So, in the bucket of "semi-innocuous things that can fuck you up for life", I cried this morning after waking from a stupid anxiety dream.
Why? Well strap in...
All my life people have told me I'm attractive (boo-hoo, right?). Which also means, all my life I've had people tell me I'm vain, or shallow, or that I'm using my looks manipulatively. People have also informed me that looks don't last, and that I'd "better have a plan B"¹ for when they inevitably fade.
¹ not that kind of plan B

And, with brains being the lovely little pattern-seeking machines they are, mine condensed this down to "People like/hate you for your looks.
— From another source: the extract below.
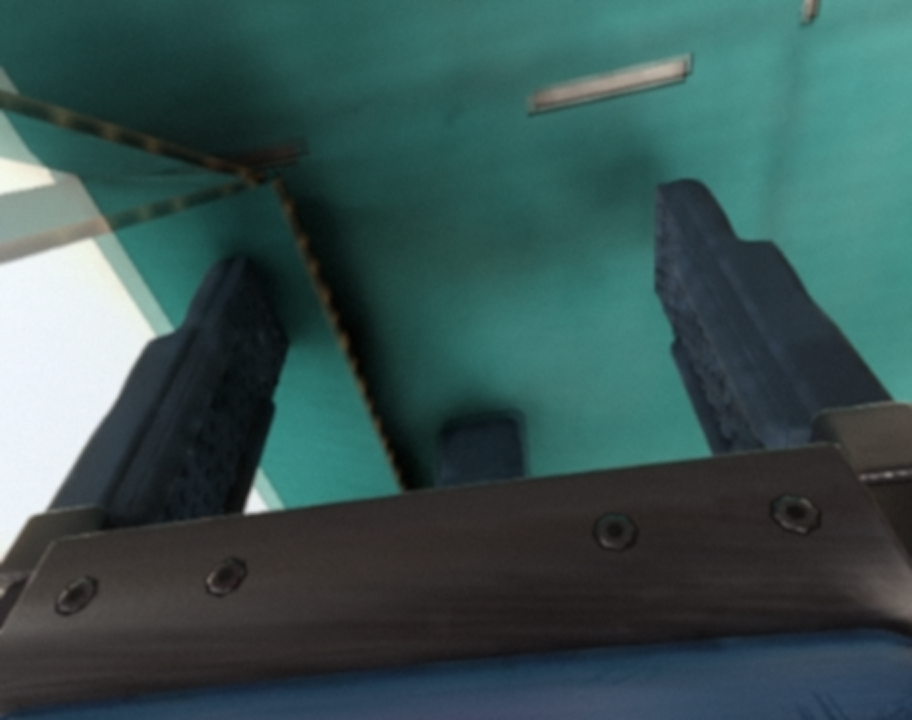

If you're not pretty enough, you're worthless; if you're too pretty you're a bad person".
I've written before about my ex-spouse who told me, in a crowded cafe, "people only listen to you because you're fuckable" (this was in response to telling them that two psychologists had favorably reviewed my paper on autism self-diagnostic criteria)
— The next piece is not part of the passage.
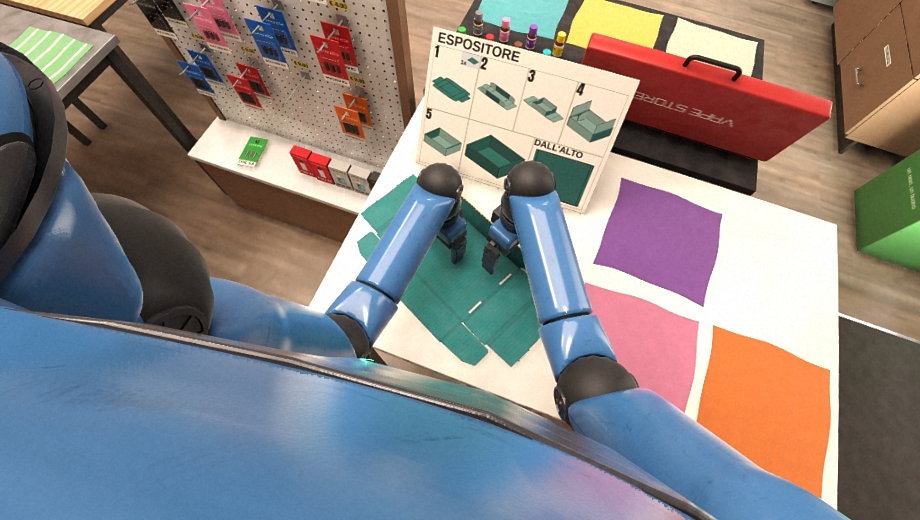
I've also written about how I never really found myself attractive until just recently (thanks therapy, healthy relationships, and Fedi). I recognized that other folx did—or at least said they did, but—with my lifelong history of abuse—I didn't see it. I think it took, at least in part, having a healthy, loving, asexual partner for me to start liking myself in new ways. And, as she said after I told her about the dream this morning, "if I'm using you for your body, I'm doing a really bad job of it"

So what was the dream? It was a pretty basic theater anxiety dream.
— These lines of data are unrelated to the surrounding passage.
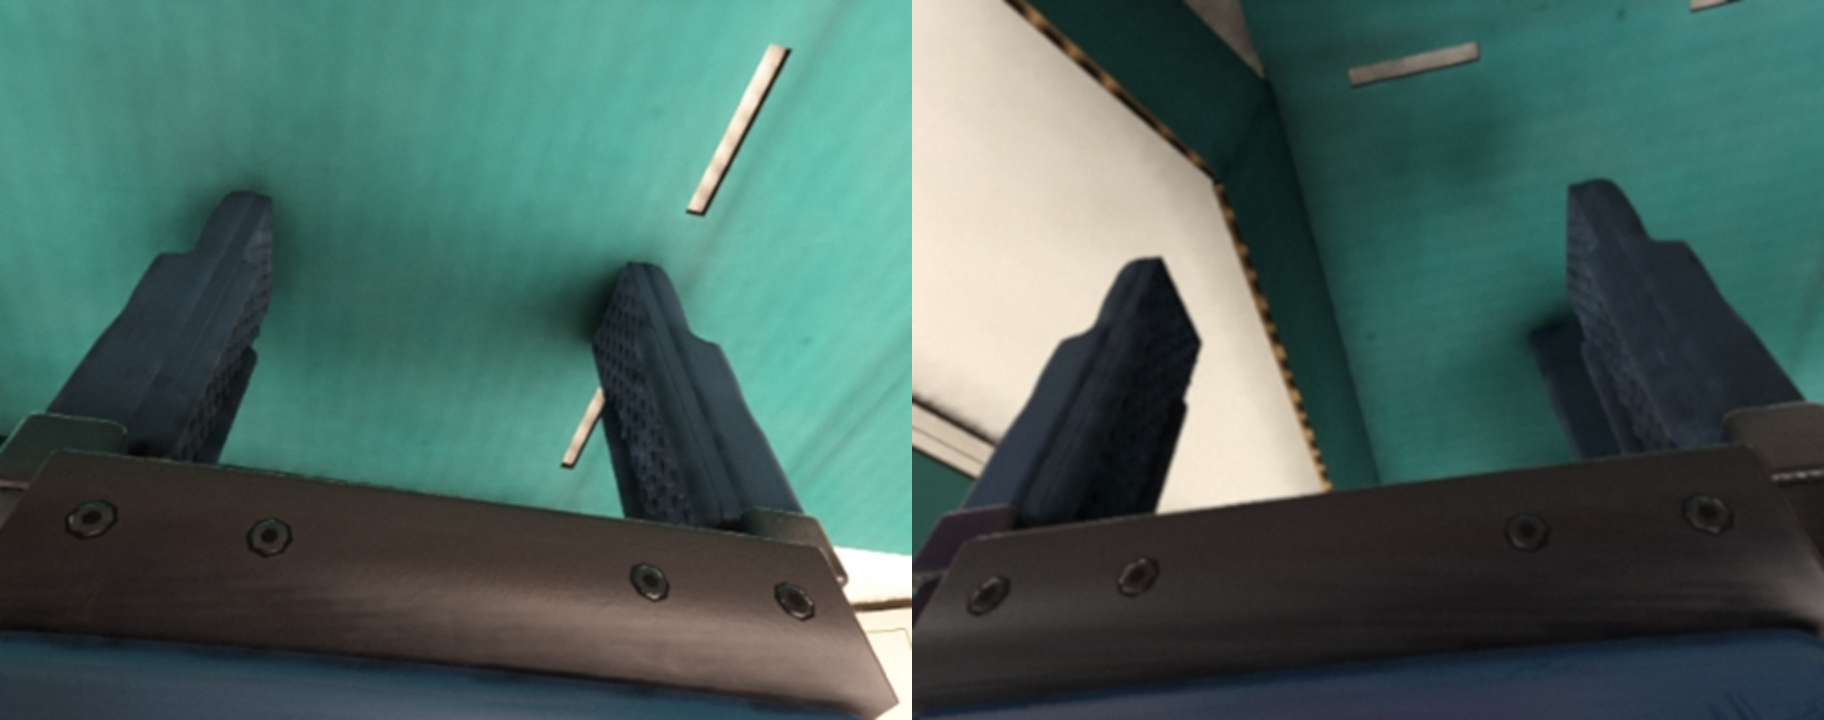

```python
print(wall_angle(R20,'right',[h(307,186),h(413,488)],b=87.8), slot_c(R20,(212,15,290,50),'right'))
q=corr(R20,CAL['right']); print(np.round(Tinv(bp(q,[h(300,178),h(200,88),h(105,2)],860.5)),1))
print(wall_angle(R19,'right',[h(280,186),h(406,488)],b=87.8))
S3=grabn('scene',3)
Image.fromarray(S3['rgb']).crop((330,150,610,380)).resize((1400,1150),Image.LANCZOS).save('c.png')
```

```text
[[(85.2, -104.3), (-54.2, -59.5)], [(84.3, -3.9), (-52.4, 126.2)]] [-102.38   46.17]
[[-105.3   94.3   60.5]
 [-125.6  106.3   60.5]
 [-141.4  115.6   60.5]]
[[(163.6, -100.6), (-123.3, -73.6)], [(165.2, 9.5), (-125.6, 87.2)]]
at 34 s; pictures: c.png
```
I was in a play (playing the male lead, I think), and I'd spent the morning doing my costume and makeup for the part. Someone ran by and let me know I was on in 7 minutes. It was then I realized no one had given me a script, and I didn't know anything about my lines or the play. A perfectly reasonable panic attack ensued, and then I woke up.
Now, I don't usually read into dreams; dreams are my brain's equivalent of DOS6 running defrag. But this one was pretty on the nose.
I had spent all my time trying to look the role, and had completely failed to do the part that matters...and now it was too late—I was the pretty one with no substance.
@alice The human mind can behave in some odd ways. Here's Professor Bergman in Space:1999 talking about humans and their brain potential.
Any dreams with negativity should always be consigned to the trash heap.
You are beautiful, kind, loving and considerate. We need more people to be like you.
As Carla said in Captain Kronos: Vampire Hunter said, "Beauty fades eventually, but a kind soul remains forever."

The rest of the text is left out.